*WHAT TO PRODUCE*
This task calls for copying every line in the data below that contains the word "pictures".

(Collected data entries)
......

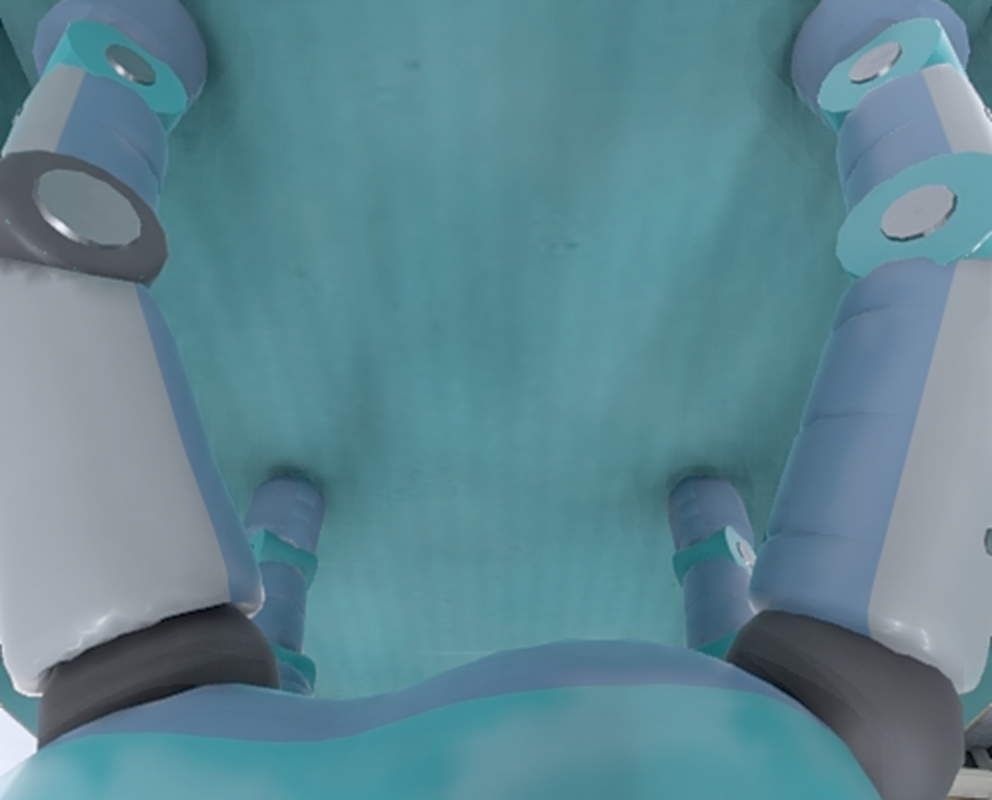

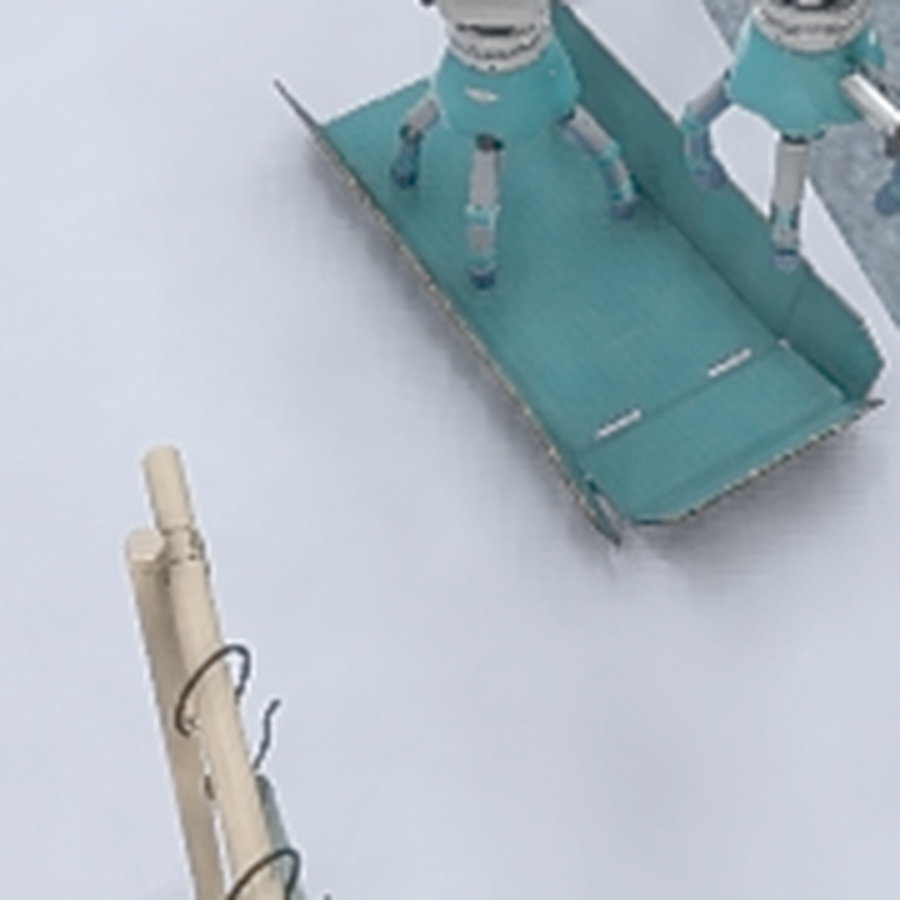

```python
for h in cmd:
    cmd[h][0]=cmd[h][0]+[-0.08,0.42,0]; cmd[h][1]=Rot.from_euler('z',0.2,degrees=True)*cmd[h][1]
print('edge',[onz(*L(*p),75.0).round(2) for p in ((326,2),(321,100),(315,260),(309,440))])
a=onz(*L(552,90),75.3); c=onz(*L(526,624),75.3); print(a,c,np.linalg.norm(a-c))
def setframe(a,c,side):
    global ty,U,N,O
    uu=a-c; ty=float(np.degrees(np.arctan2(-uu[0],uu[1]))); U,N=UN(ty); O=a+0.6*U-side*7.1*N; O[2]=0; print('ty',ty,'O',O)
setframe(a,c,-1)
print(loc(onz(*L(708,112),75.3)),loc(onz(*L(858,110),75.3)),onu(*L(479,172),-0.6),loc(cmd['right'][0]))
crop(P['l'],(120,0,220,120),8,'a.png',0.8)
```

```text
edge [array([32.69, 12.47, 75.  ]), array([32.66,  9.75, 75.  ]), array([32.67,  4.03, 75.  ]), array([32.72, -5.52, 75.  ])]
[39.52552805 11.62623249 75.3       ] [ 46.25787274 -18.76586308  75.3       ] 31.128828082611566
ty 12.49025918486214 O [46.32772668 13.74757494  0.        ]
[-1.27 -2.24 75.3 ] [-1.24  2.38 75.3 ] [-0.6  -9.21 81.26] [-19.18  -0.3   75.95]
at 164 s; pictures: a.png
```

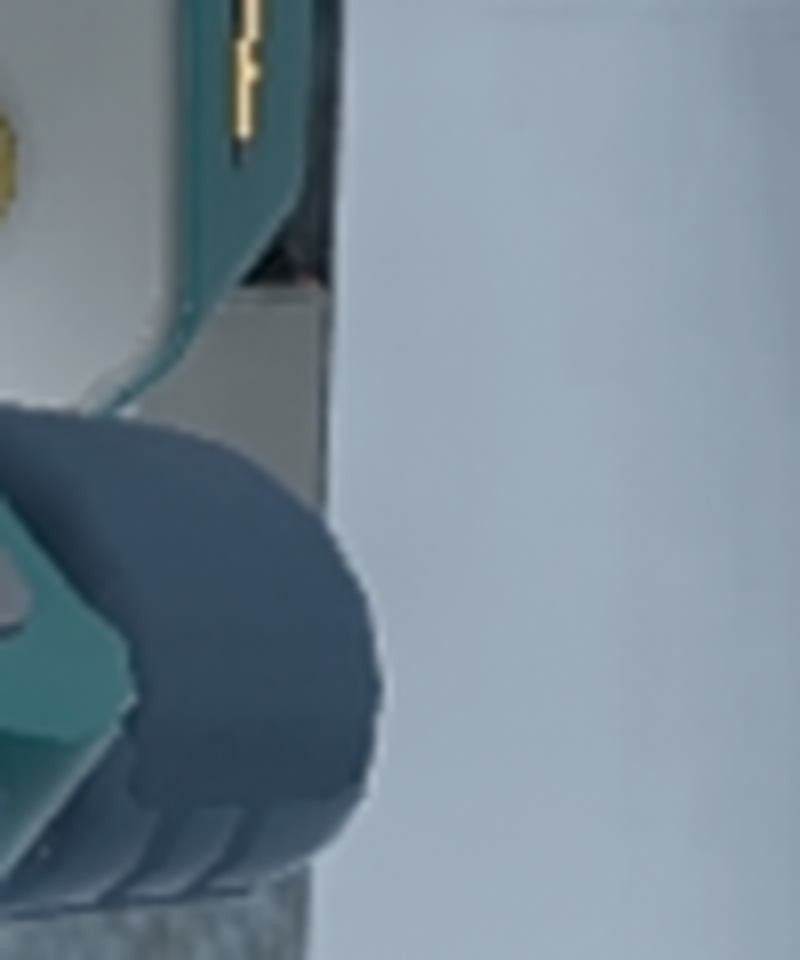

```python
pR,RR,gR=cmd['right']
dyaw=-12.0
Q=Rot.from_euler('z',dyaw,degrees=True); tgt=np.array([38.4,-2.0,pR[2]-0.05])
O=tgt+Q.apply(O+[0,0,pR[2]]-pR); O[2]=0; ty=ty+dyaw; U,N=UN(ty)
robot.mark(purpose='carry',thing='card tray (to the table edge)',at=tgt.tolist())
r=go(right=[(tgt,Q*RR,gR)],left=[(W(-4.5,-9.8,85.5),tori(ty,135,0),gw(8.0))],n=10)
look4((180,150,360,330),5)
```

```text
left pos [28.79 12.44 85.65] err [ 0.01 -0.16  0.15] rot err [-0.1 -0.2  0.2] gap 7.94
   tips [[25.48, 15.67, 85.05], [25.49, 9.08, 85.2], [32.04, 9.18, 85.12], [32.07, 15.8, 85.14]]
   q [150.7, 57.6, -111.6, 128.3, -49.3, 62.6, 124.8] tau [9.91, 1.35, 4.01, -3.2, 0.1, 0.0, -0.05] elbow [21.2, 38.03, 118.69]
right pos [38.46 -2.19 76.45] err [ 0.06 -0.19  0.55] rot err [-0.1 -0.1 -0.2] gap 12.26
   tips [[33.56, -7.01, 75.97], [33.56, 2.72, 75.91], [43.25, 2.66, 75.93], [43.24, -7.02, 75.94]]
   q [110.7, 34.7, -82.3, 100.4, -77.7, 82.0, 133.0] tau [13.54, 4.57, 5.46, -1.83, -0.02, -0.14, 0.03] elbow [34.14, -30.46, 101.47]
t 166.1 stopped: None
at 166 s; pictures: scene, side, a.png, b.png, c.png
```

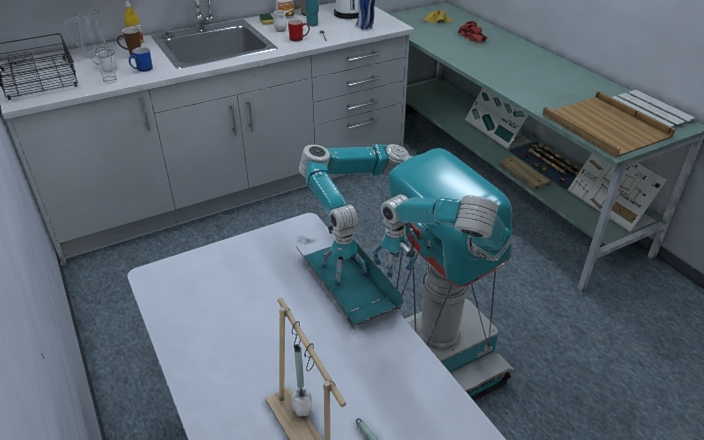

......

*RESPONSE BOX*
at 164 s; pictures: a.png
at 166 s; pictures: scene, side, a.png, b.png, c.png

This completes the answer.